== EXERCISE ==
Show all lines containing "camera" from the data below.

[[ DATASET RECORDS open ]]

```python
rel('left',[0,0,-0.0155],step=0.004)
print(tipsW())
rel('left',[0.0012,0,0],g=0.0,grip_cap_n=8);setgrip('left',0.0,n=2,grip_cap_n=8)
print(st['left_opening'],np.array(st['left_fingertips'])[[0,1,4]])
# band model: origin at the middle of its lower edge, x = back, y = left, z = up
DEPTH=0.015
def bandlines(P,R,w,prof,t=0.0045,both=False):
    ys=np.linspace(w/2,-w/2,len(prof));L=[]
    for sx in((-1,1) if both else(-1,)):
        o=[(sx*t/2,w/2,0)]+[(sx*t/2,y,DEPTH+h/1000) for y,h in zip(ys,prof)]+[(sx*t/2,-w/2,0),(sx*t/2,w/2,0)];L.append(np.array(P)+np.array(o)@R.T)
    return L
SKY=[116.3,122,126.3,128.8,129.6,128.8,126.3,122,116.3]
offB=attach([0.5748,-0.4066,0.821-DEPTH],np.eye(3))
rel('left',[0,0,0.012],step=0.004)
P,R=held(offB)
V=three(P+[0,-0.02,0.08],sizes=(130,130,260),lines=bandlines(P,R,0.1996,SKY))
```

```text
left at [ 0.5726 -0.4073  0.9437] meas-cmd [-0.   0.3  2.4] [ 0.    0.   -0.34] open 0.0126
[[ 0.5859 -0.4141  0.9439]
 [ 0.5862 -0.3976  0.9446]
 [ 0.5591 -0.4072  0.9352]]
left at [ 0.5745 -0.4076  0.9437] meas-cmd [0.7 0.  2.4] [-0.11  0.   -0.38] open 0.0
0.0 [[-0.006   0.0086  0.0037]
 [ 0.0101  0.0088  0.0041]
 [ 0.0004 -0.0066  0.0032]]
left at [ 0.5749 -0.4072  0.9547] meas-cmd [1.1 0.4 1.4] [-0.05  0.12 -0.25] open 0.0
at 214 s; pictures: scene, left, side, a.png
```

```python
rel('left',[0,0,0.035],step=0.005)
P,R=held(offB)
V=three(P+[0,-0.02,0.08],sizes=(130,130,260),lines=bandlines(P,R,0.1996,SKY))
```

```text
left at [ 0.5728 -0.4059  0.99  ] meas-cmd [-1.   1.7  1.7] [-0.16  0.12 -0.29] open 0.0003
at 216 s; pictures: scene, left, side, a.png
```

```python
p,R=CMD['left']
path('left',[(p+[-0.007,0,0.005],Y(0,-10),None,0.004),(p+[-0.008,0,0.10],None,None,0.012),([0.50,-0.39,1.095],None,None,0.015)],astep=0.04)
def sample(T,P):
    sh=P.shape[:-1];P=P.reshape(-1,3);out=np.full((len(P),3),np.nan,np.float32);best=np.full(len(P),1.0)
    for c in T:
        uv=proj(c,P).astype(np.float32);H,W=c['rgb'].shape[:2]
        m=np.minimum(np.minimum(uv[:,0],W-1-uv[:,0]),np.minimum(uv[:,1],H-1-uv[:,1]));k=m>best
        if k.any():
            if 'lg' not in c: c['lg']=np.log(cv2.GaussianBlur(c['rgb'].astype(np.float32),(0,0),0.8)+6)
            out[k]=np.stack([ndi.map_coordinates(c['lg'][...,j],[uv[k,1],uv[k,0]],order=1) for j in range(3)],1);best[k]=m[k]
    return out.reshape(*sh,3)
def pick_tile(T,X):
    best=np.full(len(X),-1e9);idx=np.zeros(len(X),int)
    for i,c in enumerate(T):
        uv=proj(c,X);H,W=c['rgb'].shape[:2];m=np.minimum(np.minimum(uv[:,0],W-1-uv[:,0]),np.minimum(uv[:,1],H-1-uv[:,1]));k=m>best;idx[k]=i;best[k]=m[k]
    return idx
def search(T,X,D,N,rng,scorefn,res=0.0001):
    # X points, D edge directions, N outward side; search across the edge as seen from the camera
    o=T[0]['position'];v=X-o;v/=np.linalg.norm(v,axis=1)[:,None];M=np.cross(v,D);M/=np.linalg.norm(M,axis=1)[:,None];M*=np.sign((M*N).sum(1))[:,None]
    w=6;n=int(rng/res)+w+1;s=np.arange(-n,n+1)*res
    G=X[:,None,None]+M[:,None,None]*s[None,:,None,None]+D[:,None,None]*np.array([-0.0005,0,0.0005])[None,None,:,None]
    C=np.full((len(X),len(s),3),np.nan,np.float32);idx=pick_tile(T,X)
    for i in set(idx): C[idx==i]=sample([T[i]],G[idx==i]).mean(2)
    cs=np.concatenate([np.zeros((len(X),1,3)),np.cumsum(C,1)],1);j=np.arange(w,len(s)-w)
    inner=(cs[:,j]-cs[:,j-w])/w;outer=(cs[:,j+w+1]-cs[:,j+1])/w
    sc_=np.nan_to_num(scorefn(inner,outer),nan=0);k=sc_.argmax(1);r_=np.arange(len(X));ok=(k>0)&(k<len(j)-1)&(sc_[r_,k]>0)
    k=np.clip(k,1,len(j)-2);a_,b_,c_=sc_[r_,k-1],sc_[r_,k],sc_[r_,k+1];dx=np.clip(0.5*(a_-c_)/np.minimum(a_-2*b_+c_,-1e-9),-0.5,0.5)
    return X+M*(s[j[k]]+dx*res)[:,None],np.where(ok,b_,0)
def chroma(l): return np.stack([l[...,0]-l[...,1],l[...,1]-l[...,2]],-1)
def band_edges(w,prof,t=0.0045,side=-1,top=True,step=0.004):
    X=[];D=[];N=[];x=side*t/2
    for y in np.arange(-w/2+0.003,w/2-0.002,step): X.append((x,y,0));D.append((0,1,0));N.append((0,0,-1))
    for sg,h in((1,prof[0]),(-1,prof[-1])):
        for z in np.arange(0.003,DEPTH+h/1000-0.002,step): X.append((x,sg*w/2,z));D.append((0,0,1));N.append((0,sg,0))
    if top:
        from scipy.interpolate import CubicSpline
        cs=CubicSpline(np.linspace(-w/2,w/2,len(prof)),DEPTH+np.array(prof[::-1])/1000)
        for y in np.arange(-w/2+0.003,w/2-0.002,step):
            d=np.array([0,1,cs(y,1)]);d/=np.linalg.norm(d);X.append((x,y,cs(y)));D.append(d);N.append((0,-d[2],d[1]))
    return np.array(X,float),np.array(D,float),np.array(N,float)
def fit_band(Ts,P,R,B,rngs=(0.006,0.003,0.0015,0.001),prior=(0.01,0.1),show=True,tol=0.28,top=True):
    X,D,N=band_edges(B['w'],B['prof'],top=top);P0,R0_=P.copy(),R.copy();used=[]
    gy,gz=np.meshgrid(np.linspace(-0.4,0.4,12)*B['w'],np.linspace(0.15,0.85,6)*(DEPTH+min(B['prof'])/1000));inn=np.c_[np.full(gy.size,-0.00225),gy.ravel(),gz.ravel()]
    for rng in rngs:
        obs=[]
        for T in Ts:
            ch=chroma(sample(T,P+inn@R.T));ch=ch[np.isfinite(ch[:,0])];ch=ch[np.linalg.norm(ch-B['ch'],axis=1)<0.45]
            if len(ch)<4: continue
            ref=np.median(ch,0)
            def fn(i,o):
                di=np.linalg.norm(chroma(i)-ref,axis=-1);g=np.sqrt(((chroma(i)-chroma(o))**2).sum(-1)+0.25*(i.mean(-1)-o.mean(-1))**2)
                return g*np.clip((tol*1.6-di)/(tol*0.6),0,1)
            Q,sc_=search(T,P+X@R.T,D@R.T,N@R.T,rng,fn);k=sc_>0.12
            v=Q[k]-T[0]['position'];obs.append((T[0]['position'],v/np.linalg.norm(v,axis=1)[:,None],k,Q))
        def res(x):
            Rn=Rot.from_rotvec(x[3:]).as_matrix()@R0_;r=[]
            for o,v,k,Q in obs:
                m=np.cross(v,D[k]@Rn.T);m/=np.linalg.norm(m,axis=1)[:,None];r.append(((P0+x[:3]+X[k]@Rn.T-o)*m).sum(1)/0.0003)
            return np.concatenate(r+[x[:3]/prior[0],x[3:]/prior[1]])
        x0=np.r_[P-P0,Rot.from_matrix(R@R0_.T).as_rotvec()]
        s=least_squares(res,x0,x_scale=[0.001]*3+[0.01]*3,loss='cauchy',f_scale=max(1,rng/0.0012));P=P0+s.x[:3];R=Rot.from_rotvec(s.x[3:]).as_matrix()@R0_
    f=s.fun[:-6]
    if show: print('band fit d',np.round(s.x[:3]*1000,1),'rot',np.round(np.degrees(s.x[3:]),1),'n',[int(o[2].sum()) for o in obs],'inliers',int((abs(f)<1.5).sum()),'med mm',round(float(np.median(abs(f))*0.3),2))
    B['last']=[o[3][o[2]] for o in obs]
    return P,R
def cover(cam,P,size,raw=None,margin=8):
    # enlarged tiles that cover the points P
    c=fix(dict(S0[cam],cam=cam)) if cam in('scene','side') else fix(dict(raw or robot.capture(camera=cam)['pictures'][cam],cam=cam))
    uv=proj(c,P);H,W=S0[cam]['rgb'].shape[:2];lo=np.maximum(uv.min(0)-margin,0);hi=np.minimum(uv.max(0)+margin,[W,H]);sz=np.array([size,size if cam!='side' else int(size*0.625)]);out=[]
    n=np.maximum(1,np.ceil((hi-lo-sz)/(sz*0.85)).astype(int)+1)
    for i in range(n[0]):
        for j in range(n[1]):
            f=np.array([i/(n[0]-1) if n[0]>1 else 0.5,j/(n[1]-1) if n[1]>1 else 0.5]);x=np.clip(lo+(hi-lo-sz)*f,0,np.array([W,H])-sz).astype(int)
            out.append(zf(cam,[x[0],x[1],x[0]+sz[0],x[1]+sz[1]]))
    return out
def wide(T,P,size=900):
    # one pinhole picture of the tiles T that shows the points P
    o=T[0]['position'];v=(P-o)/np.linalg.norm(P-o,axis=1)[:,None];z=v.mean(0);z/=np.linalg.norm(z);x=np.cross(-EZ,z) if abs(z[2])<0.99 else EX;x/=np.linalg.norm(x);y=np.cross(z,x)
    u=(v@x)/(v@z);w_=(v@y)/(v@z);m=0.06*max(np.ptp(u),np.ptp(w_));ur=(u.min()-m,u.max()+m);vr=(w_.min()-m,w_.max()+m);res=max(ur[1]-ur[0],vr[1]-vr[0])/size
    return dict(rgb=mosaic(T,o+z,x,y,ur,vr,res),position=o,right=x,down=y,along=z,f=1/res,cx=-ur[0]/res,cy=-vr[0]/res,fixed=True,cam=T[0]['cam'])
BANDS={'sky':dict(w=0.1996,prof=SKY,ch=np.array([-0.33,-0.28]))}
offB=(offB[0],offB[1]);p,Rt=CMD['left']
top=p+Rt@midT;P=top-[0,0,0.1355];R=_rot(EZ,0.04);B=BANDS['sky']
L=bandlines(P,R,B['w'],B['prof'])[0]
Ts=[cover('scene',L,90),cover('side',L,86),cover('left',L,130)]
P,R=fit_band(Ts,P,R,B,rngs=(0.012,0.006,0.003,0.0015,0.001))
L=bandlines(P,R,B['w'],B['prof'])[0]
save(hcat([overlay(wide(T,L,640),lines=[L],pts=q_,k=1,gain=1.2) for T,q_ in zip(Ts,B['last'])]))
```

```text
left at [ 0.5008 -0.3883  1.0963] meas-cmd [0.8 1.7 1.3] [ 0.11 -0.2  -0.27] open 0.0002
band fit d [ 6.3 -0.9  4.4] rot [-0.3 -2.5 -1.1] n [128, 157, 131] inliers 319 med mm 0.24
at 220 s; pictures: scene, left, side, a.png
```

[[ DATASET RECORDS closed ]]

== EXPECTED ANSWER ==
    # X points, D edge directions, N outward side; search across the edge as seen from the camera
    c=fix(dict(S0[cam],cam=cam)) if cam in('scene','side') else fix(dict(raw or robot.capture(camera=cam)['pictures'][cam],cam=cam))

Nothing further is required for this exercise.